The plan in Bitcoin Core is to move native Windows+macOS tasks to GitHub Actions, and move Linux tasks to persistent workers (=self-hosted). If I read the Bitcoin Core IRC meeting notes correctly, @MarcoFalke said these workers will also be available for libsecp256k1.
But the devil is in the details:
For macOS, we need to take also #1153 into account. It seems that GitHub-hosted macOS runners are on x86_64. The good news is that Valgrind should work again then, but the (very) bad is that this will reduce our number of native ARM tasks to zero. We still have some QEMU tasks, but we can't even the run the Valgrind cttimetests on them (maybe this would now work with MSan?!) @MarcoFalke Are the self-hosted runners only x86_64?
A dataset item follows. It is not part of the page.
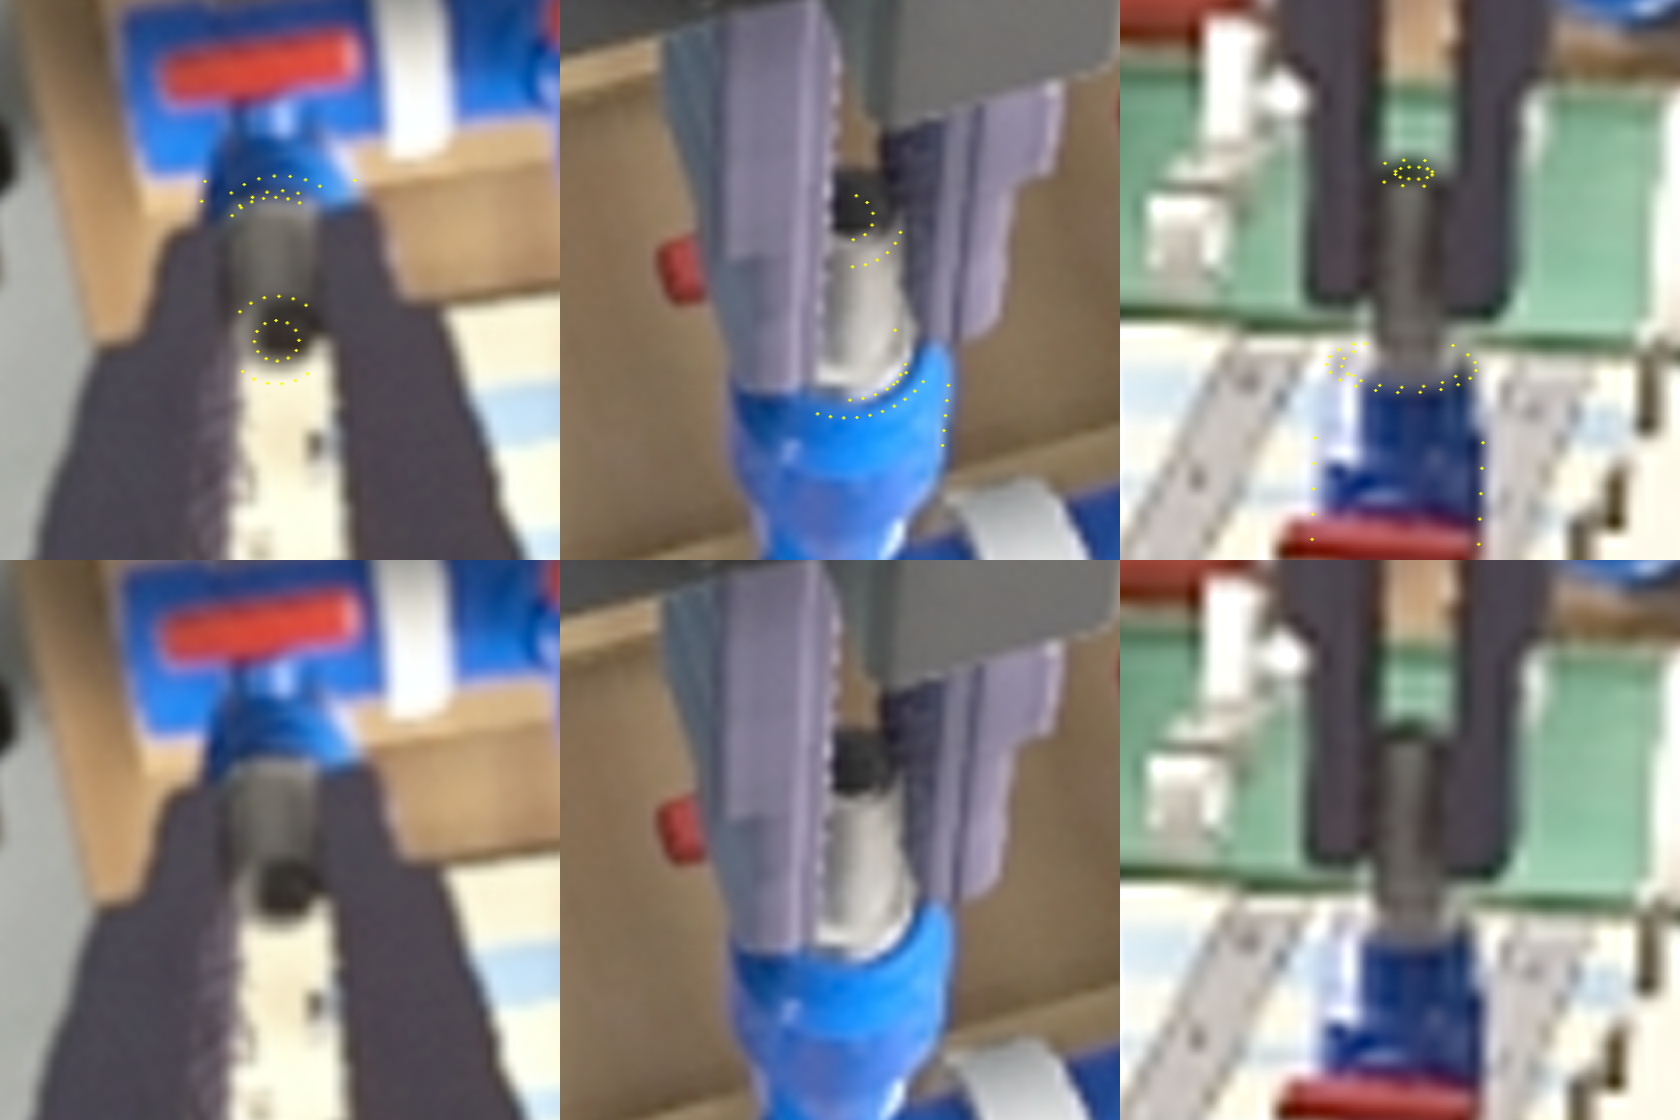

For Linux tasks, the meeting notes say that the main reason for using persistent workers is that some tasks require a very specific environment (e.g., the USDT ASan job). I don't think we have such requirements, so I tend to think that moving everything to GitHub Actions is a bit cleaner for us. With a persistent worker, Cirrus CI anyway acts only as a "coordination layer" between the worker and GitHub. Yet another way is to the self-hosted runners with GitHub Actions, see my comment bitcoin/bitcoin#28098 (comment)).